Of course the camera was still rolling … the camera always is.
Excuse of the year
Honorable mentions to MP Scott Benton, for the sheer number of excuses after he was caught in a lobbying sting, and ex-Conservative peer Michelle Mone for outright brazenness in saying lying to the press didn’t count and wasn’t a crime, both in December.
But the award goes to Shadow Chancellor Rachel Reeves, who got caught red-handed plagiarizing Wikipedia in her new book about female economists — and then somehow tried to turn it into an attack on Tory gaffes.
“If I’m guilty of copying and pasting some facts about some amazing women and turning it into a book that gets read, then I’m really proud of that,” Reeves said. “That’s better than copying and pasting the policies of Liz Truss and Kwasi Kwarteng.” See what she did there?
Gaffe of the year
Honorable mentions to Rishi Sunak for forgetting his wife had links to a childcare firm while giving tax breaks to, um, childcare firms, and Tory London mayoral candidate Susan Hall, who claimed to have been pickpocketed on the tube — only for her wallet to be found wedged between two seats on the Jubilee Line.
But the award goes to Scottish government minister Michael Matheson, whose kids ran up an £11,000 data roaming charge using his taxpayer funded parliamentary iPad while on hols in Morocco. The mums and dads of Westminster feel your pain, Mike.
Career change of the year
Sue Gray’s transmogrification from Whitehall vampire slayer to Keir Starmer’s consigliere was a genuine coup for Labour.

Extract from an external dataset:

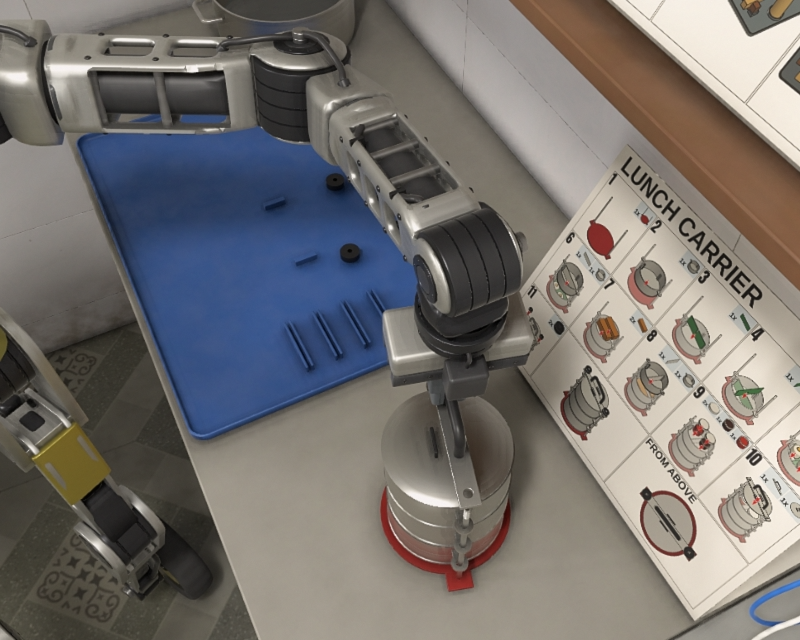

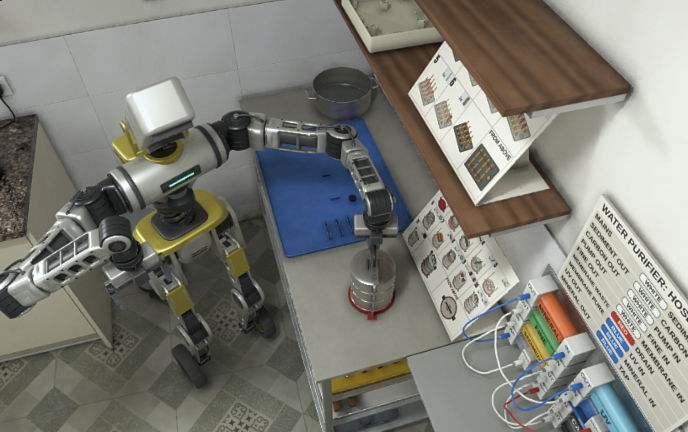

No wonder the outraged Tories demanded she be put on extended gardening leave when her signing was announced in March. Sadly for them, revolving door watchdog ACOBA ruled a six-month stint was sufficient. Labour Party staffers have been living in awe/fear ever since.
Comeback of the year
The jaws of live news anchors are still being scraped off studio floors following the return of David Cameron to the political fray.
Rarely has there been a reshuffle moment like the sight of that black government Daimler purring into Downing Street, and then the emergence from the vehicle of the former PM. Since then, Dave’s upbeat charm and unbowed conviction that all will be well has livened up SW1 no end. Politics needs characters … he is certainly that.
Outfit of the year
Honorable mentions to King Charles’ Greek tie at COP28, at the height of the Elgin/Parthenon marbles kerfuffle, and Keir Starmer delivering his conference speech covered in on-fashion-point glitter.
But the winner, obviously, is sword-wielder-in-chief Penny Mordaunt, whose iconic teal dress and hat with gold trim from King Charles’ coronation is now on display at Speaker’s House.
Social media post of the year
Possibly the hottest category of all in 2023, with three foot-in-mouth posts tied for the runner-up spot.
Early in the year, Rishi Sunak managed to film a clip now deleted from Instagram showing him in a car without a seatbelt, for which he was promptly fined by the police.
MP Andrew Bridgen’s tweet comparing the COVID vaccine to the Holocaust led to him parting ways with the Tories in April.
And Tobias Ellwood’s weird video on X in which he spoke warmly about *checks notes* the Taliban resulted in his departure as Commons defense committee chair in September.
But nothing made quite as many waves as Labour’s down and dirty tweet suggesting Sunak wanted to spare child abusers from jail, which even some senior party MPs found pretty grubby.
The general election gloves were well and truly off … Roll on 2024.